Perhaps I'm not understanding this thread at all but how is dynamic
allocation hare-brained, and what's the 'needless extra indirection'?

Dynamic allocation isn't hare-brained, but doing it for every stored integer
value outside a very small range is, because dynamic allocation is (relatively
speaking, in the context of integer operations) very costly even with a
(relatively speaking, in the context of general dynamic allocation) very
efficient small-objects allocator - here talking order(s) of magnitude.

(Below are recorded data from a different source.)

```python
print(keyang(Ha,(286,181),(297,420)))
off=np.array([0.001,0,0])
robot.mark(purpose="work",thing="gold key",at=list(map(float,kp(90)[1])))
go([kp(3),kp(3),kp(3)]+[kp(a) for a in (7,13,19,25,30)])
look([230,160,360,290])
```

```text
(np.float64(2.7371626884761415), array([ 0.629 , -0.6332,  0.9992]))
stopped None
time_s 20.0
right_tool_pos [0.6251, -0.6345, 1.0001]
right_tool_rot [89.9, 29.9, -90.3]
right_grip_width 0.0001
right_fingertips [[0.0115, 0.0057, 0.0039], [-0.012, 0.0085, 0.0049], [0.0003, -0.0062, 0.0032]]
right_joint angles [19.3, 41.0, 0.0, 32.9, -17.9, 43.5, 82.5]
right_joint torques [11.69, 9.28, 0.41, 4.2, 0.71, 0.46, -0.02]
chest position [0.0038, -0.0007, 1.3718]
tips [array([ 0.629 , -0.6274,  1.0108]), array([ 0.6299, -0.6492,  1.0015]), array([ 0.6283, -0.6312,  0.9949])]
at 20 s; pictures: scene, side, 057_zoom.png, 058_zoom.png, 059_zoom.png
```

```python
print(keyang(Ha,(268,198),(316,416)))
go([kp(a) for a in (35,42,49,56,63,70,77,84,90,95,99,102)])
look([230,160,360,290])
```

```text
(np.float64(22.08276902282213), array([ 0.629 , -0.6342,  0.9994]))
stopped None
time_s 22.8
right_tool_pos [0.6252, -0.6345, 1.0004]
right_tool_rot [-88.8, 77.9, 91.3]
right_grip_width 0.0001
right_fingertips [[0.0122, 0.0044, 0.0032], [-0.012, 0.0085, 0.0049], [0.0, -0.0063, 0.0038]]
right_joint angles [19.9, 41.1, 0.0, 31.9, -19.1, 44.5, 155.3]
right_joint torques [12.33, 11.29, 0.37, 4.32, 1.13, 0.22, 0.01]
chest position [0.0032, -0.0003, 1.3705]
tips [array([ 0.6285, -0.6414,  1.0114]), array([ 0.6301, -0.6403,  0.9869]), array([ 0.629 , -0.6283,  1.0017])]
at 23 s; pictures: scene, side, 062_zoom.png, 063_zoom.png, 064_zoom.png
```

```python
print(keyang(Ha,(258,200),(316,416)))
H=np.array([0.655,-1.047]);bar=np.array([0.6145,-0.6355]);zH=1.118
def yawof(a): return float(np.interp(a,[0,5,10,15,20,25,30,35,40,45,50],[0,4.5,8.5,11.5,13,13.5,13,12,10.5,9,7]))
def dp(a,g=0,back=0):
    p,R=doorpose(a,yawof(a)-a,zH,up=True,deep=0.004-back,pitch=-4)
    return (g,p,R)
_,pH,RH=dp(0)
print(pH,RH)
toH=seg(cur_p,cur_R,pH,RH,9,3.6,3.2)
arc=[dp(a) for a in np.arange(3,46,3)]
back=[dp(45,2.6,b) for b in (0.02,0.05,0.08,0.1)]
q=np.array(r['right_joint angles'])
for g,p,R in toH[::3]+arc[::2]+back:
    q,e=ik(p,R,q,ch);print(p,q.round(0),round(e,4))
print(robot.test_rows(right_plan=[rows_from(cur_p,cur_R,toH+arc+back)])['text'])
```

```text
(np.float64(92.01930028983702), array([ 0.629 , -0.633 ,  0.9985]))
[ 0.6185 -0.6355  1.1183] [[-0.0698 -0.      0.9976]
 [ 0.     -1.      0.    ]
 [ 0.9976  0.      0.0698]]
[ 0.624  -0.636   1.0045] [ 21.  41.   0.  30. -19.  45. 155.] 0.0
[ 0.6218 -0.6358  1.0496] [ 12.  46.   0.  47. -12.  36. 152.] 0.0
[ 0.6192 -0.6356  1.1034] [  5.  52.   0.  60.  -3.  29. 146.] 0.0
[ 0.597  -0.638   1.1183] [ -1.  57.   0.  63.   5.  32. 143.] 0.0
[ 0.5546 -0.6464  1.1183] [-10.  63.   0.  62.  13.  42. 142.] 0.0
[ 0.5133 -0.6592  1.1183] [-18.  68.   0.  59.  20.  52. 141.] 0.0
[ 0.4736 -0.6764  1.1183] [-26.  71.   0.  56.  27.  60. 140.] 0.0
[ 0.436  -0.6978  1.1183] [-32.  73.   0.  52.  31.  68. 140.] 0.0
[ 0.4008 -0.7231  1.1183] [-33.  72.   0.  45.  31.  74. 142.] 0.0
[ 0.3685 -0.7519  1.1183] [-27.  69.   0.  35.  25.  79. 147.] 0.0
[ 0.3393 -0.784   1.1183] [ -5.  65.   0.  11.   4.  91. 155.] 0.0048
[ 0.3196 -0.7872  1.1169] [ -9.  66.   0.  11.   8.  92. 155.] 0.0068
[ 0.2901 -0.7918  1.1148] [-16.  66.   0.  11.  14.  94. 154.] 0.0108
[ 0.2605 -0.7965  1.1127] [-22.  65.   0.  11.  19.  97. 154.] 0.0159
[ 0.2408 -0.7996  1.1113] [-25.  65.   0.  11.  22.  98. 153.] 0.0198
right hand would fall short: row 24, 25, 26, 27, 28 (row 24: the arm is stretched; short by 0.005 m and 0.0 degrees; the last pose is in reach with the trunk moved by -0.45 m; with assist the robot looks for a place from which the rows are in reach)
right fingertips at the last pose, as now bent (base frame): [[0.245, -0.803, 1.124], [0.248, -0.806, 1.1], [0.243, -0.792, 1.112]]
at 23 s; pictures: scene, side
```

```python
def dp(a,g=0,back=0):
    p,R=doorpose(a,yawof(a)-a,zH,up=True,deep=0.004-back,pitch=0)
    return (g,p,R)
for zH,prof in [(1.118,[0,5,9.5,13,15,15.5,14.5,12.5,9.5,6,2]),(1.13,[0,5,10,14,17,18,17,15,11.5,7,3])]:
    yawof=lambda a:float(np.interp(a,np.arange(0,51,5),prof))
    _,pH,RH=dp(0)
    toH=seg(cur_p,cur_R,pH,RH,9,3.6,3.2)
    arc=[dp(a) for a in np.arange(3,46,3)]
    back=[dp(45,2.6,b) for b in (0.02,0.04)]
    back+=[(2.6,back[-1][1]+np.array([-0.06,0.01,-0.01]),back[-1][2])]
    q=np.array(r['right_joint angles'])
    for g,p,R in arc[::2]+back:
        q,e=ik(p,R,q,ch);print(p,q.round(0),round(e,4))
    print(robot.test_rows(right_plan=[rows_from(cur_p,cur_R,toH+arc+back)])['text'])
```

A typical scheme for representing dynamically typed objects goes like, in C++,

enum TypeId { int_type_id, dyn_object_type_id };

struct Object
{
int type_id;
union
{
void* p;
int i;
// Perhaps other special cased type's values in this union.
};
};

This would then be the memory layout of what's regarded as a variable at the
script language level.

Then getting the integer value reduces to

int intValueOf( Object const& o )
{
if( o.type_id != int_type_id ) { throw TypeError(); }
return o.i;
}

If on the other hand int (and perhaps floating point type, whatever) isn't
special-cased, then it goes like

int intValueOf( Object const& o )
{
if( o.type_id != int_type_id ) { throw TypeError(); }
return static_cast<IntType*>( o.p )->value; // Extra indirection
}

and depending on where the basic type id is stored it may be more extra
indirection, and worse, creating that value then involves a dynamic allocation.


Cheers & hth.

- Alf

 

[Alf P. Steinbach]

* Hrvoje Niksic:

Tagged integers have been tried, shown not really worth it, and
ultimately rejected by the BDFL:

http://mail.python.org/pipermail/python-dev/2004-July/thread.html#46139

Yah, as I suspected. I looked at the first few postings in that thread and it
seems an inefficient baroque implementation was created and tested, not
realizing more than 50% speedup in a test not particularly much exercising its
savings, and against that counts as mentioned in the thread and as I mentioned
in quoted material above, breaking lots of existing C code.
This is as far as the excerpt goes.